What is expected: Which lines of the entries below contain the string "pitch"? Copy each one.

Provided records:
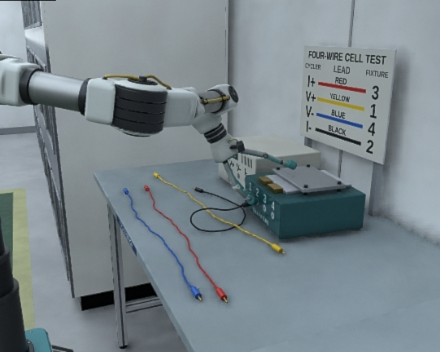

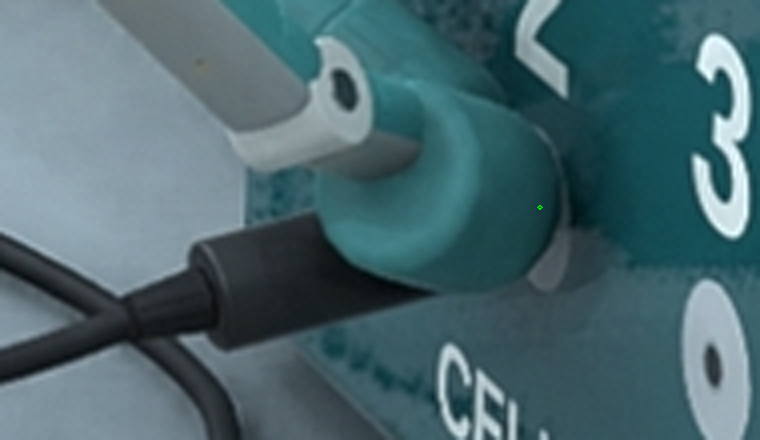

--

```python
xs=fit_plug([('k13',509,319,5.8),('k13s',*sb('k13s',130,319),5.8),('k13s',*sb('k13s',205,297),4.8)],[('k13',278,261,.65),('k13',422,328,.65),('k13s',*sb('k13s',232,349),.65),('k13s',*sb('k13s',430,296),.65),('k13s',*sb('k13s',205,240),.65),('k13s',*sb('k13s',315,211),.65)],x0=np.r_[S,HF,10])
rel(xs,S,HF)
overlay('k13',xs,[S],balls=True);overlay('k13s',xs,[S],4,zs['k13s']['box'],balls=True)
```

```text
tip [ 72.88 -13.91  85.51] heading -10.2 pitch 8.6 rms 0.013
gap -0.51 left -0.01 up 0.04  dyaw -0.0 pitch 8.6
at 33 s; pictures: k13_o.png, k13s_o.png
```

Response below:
tip [ 72.88 -13.91  85.51] heading -10.2 pitch 8.6 rms 0.013
gap -0.51 left -0.01 up 0.04  dyaw -0.0 pitch 8.6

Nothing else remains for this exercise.